The Central Bank of Sri Lanka (CBSL) announced on Friday that it had raised policy rates for the first time since 2007 in a bid to check runaway credit growth, but the International Monetary Fund did not seem very impressed.
The Bank has hiked rates by 50 basis points and enforced a credit ceiling in the face of pressures.
Now, the repurchase rate and the reverse repurchase rate of the Central Bank will be 7.50 per cent and 9 per cent respectively, a released issued on Friday after the February 2 meet of the Monetary Review Board of the Bank said.

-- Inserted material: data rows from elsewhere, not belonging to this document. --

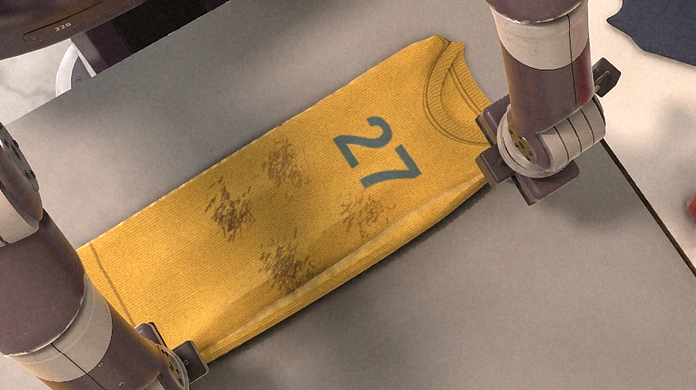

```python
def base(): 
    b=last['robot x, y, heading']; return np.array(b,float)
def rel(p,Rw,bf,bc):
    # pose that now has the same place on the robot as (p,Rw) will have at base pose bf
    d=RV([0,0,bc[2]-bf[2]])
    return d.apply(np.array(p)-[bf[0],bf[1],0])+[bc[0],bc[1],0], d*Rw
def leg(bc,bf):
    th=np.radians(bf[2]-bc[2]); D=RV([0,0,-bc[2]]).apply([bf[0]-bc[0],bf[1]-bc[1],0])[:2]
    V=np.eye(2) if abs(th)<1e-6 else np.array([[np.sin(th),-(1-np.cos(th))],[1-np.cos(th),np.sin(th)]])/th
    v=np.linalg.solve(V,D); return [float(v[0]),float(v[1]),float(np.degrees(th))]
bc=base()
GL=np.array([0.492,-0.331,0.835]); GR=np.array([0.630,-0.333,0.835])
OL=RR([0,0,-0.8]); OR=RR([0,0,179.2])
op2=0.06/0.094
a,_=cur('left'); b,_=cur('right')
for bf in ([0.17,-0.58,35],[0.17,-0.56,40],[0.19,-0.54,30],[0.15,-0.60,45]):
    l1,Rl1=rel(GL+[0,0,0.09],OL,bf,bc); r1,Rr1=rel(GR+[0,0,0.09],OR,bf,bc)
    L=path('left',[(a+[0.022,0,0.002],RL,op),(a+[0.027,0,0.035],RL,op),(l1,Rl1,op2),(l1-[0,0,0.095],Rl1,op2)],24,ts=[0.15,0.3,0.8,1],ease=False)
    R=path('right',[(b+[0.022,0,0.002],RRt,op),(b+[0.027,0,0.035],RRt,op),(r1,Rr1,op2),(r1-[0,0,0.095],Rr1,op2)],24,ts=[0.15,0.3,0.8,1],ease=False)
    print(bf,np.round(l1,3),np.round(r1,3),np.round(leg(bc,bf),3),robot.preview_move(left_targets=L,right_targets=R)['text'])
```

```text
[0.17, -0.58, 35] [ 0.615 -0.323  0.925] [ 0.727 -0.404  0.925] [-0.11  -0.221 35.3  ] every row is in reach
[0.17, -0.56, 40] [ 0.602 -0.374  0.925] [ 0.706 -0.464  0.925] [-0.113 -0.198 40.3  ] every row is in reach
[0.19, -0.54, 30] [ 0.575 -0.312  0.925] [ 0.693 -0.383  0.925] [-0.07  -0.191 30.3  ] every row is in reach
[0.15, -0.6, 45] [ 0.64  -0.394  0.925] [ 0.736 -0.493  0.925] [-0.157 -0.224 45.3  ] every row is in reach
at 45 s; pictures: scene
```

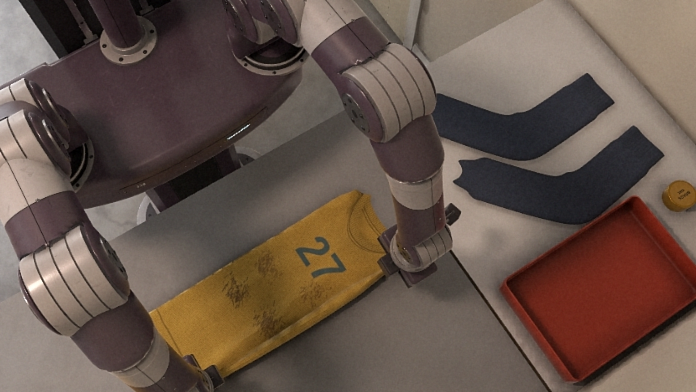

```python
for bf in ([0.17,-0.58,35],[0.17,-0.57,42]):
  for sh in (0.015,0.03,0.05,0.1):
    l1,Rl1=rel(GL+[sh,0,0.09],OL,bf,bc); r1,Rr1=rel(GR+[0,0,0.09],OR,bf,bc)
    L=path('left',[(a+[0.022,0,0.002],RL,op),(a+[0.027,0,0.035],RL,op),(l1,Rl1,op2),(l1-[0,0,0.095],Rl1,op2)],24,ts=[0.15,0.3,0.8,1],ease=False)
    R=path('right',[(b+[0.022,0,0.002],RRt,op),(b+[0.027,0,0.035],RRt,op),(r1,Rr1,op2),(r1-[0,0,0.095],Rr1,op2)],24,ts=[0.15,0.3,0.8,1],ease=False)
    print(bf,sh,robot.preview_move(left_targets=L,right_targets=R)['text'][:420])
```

The Board viewed with alarm the “continuous increase in credit extended to the private sector by commercial banks” and said that this needed to be addressed to curtail import-related credit (thereby reducing the trade deficit and the current-account deficit) and ensure that inflation remains at the mid single-digit levels in the second half of 2012 as well.
The Monetary Board also decided to direct commercial banks to moderate their credit disbursements so that the overall credit growth in 2012 does not exceed 18 per cent of their respective loan book outstanding at the end of 2011.
Credit growth of up to 23 per cent will be allowed for those banks which finance the excess up to 5 per cent of the credit growth, from funds mobilised from overseas.
IMF view
The IMF welcomed the hike in rates and credit ceiling, saying that this would help rein in loan growth and narrow a widening external deficit in Sri Lanka. The IMF maintained that exchange rate flexibility should be part of the policy package.
“There was broad agreement that a decisive policy response was needed to put the economy on a sounder macroeconomic footing, especially given the current uncertain global environment,” said Brian Aitken, who led an IMF review team, in a statement.